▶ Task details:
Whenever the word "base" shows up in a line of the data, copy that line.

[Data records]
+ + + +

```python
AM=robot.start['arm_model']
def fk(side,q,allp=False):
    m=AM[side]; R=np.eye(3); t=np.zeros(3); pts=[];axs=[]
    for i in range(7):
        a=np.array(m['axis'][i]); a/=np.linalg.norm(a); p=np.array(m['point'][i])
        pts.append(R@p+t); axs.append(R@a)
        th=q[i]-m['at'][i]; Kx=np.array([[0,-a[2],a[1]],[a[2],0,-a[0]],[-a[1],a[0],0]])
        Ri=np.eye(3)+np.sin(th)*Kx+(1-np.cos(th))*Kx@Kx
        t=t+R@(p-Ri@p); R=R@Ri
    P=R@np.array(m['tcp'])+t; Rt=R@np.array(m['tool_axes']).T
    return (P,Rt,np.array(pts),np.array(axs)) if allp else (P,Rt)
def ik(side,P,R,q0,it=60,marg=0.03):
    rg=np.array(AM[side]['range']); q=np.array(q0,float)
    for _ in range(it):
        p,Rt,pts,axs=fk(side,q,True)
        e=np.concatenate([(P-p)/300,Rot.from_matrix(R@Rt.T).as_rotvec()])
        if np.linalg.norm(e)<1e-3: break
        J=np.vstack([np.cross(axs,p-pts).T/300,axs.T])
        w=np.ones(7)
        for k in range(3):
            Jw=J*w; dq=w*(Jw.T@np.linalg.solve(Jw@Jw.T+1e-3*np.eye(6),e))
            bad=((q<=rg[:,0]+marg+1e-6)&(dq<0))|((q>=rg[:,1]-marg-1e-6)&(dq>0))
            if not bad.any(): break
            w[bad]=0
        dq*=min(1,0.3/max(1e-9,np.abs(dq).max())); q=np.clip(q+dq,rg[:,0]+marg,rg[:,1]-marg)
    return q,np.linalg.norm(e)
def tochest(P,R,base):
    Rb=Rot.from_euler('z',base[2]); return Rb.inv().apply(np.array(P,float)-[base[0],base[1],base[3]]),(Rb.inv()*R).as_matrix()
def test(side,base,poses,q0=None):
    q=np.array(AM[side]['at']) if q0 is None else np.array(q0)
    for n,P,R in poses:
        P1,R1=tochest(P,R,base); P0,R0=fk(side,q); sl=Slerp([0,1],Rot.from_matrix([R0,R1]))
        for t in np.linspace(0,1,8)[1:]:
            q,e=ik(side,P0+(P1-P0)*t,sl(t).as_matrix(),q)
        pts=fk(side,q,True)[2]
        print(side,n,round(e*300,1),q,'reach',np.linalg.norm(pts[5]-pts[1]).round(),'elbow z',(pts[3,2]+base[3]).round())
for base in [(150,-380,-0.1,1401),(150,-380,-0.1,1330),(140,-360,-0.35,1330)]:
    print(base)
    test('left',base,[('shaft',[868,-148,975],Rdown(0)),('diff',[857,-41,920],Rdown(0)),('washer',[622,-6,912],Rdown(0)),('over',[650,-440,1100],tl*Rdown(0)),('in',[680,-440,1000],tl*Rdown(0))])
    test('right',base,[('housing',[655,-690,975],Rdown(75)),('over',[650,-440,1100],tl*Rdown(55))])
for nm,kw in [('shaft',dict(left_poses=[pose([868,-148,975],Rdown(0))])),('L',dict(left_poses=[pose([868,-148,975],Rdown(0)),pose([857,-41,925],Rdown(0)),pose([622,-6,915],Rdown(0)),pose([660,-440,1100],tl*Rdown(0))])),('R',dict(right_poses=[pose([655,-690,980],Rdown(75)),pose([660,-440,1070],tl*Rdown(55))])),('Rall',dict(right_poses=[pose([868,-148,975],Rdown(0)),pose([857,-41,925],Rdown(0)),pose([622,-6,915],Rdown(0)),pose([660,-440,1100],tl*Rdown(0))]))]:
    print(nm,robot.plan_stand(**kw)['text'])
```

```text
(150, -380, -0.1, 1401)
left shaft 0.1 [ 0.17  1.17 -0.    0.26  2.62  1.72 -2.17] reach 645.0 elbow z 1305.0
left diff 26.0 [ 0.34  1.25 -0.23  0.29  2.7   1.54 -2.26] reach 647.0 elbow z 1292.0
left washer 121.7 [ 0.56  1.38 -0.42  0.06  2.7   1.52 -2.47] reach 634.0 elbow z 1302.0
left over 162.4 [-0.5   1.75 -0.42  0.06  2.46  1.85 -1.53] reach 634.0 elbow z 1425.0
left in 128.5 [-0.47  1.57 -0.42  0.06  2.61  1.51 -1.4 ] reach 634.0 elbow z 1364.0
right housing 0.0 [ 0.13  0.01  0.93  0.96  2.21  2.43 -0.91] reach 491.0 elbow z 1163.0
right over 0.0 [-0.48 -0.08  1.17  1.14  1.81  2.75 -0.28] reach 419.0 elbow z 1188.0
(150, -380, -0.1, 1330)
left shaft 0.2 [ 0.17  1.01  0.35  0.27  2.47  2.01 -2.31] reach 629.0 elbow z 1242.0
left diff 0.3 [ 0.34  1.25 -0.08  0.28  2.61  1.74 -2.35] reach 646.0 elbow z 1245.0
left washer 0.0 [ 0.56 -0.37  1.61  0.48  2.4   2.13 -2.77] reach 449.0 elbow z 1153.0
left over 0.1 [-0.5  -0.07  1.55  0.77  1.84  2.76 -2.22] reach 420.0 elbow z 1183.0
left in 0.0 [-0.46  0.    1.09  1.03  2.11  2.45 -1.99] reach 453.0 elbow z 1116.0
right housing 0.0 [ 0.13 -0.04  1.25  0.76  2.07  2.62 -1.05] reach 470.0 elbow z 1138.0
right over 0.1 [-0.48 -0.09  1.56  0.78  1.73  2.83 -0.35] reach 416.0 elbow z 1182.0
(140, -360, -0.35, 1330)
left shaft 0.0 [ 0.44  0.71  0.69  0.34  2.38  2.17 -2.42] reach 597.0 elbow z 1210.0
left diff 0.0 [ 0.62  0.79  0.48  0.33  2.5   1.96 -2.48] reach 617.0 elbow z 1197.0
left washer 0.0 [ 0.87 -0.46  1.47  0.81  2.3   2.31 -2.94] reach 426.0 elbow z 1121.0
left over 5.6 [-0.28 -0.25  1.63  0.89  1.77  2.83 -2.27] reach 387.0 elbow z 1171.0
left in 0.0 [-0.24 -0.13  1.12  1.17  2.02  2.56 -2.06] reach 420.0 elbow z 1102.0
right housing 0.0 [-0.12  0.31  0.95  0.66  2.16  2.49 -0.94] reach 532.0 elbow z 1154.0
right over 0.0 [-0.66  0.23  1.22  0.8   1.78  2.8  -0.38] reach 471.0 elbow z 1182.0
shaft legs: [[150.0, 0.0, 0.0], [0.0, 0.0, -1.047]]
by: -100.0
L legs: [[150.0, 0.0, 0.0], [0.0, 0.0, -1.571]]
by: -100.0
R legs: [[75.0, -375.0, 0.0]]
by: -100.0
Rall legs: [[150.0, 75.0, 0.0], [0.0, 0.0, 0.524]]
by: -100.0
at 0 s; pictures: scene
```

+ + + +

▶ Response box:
def tochest(P,R,base):
    Rb=Rot.from_euler('z',base[2]); return Rb.inv().apply(np.array(P,float)-[base[0],base[1],base[3]]),(Rb.inv()*R).as_matrix()
def test(side,base,poses,q0=None):
        P1,R1=tochest(P,R,base); P0,R0=fk(side,q); sl=Slerp([0,1],Rot.from_matrix([R0,R1]))
        print(side,n,round(e*300,1),q,'reach',np.linalg.norm(pts[5]-pts[1]).round(),'elbow z',(pts[3,2]+base[3]).round())
for base in [(150,-380,-0.1,1401),(150,-380,-0.1,1330),(140,-360,-0.35,1330)]:
    print(base)
    test('left',base,[('shaft',[868,-148,975],Rdown(0)),('diff',[857,-41,920],Rdown(0)),('washer',[622,-6,912],Rdown(0)),('over',[650,-440,1100],tl*Rdown(0)),('in',[680,-440,1000],tl*Rdown(0))])
    test('right',base,[('housing',[655,-690,975],Rdown(75)),('over',[650,-440,1100],tl*Rdown(55))])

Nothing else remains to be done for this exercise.